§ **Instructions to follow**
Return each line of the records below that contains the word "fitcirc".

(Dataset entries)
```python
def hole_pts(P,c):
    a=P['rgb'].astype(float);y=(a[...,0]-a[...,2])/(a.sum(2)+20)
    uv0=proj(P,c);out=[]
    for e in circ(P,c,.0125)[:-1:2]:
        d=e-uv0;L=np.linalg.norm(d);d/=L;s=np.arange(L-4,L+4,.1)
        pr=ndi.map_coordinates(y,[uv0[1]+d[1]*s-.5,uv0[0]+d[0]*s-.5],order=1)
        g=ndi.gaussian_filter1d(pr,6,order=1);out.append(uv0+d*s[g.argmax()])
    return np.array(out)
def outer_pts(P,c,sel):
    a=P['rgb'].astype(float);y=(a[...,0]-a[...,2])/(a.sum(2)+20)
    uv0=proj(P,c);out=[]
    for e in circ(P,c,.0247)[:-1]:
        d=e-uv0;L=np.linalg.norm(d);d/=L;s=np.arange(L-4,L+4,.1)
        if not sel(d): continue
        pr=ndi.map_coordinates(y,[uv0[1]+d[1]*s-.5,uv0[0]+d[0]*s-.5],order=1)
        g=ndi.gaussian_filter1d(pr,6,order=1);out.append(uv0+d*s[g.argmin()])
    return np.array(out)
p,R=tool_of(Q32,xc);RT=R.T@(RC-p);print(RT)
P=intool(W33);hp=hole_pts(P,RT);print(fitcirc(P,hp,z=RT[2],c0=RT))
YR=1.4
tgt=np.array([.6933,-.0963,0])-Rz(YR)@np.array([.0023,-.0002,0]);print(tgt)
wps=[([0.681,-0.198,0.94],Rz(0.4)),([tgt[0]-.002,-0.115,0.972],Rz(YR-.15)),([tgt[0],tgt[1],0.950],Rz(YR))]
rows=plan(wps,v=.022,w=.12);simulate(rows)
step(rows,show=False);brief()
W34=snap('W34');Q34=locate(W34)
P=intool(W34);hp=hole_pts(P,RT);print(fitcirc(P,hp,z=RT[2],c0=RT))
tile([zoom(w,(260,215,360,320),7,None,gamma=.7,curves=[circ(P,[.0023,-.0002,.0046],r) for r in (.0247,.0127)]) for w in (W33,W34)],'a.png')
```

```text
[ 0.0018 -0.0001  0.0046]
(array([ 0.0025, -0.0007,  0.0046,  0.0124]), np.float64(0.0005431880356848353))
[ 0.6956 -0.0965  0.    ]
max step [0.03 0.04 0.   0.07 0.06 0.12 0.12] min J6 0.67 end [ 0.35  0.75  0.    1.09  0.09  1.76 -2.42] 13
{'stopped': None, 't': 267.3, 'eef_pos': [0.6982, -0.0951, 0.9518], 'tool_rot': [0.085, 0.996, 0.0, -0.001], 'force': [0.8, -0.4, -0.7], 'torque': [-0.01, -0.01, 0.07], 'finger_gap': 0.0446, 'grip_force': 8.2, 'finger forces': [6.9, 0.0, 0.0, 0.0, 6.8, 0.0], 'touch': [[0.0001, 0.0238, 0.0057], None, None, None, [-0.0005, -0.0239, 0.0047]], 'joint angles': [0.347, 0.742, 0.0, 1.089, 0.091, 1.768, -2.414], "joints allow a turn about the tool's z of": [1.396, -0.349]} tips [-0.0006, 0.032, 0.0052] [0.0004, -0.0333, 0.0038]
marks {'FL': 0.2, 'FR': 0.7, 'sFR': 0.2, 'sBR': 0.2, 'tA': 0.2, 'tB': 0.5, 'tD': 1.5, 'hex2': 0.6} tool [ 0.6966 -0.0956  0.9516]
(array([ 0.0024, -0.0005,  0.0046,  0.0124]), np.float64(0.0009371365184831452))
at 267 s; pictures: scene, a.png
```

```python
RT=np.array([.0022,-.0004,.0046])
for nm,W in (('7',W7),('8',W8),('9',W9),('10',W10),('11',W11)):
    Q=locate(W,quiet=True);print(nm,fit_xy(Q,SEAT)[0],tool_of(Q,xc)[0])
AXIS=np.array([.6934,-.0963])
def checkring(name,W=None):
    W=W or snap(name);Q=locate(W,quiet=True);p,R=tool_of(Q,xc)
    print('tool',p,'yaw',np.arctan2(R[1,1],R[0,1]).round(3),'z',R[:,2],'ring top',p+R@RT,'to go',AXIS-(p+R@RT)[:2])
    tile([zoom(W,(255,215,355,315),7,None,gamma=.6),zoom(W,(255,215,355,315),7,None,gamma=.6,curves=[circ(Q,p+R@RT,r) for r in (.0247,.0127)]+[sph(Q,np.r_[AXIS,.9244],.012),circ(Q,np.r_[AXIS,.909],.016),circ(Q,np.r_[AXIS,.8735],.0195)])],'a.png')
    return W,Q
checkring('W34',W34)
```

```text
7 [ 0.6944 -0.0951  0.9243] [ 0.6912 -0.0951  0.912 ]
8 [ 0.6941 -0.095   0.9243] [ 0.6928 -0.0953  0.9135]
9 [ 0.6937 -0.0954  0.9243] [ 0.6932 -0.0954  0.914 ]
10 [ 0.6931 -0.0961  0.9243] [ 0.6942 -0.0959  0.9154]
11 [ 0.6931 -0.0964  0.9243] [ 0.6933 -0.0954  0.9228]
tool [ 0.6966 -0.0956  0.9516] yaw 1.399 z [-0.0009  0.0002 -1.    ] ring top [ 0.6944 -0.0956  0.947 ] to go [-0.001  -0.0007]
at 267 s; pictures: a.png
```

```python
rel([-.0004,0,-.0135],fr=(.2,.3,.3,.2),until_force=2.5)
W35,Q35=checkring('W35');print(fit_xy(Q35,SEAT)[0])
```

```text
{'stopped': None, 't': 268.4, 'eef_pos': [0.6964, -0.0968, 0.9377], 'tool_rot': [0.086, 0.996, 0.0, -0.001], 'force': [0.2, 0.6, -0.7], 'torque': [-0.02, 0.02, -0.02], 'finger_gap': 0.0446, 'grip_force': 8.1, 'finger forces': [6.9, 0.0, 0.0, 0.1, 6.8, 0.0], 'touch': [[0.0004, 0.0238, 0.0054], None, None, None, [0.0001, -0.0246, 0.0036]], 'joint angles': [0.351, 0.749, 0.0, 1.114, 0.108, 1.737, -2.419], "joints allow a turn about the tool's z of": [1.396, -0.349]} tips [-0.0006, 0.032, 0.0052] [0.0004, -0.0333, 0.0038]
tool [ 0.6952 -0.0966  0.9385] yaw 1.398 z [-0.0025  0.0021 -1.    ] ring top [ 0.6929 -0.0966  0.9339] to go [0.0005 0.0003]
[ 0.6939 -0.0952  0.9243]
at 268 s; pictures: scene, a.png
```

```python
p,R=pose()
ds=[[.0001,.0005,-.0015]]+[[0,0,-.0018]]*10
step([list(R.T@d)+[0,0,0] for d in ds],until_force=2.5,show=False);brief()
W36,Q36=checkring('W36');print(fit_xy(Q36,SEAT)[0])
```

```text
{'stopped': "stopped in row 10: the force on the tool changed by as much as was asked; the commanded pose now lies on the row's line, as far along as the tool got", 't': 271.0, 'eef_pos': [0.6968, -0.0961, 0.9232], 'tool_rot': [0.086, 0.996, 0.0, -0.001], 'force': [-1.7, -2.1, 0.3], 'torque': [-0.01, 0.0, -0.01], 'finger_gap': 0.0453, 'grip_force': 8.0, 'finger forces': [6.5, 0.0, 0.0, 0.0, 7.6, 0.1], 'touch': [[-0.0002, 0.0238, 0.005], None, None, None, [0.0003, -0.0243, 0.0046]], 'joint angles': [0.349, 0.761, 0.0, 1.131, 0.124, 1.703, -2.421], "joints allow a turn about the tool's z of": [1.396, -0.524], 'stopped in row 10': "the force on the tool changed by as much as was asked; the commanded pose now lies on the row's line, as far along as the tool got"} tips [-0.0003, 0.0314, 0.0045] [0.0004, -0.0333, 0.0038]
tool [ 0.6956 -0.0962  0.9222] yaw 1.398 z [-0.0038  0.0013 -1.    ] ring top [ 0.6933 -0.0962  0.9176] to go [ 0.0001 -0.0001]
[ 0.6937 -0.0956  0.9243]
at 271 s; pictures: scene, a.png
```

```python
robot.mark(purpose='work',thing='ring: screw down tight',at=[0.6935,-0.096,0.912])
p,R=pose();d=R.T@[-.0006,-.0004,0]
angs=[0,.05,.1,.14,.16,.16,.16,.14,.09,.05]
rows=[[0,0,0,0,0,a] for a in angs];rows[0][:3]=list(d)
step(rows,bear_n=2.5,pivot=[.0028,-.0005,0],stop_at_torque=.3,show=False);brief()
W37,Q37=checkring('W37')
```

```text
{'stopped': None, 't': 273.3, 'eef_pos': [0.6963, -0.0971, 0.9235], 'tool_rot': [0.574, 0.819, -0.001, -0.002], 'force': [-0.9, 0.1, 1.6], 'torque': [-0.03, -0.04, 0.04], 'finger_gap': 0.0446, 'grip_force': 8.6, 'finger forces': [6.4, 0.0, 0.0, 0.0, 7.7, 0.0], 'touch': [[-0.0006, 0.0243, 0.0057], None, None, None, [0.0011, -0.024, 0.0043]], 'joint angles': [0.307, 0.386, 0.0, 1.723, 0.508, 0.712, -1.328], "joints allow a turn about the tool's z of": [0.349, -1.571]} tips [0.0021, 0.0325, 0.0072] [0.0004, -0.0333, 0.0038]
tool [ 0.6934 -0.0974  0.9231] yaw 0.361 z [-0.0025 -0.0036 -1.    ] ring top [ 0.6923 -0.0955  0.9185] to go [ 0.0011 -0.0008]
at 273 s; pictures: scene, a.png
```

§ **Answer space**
P=intool(W33);hp=hole_pts(P,RT);print(fitcirc(P,hp,z=RT[2],c0=RT))
P=intool(W34);hp=hole_pts(P,RT);print(fitcirc(P,hp,z=RT[2],c0=RT))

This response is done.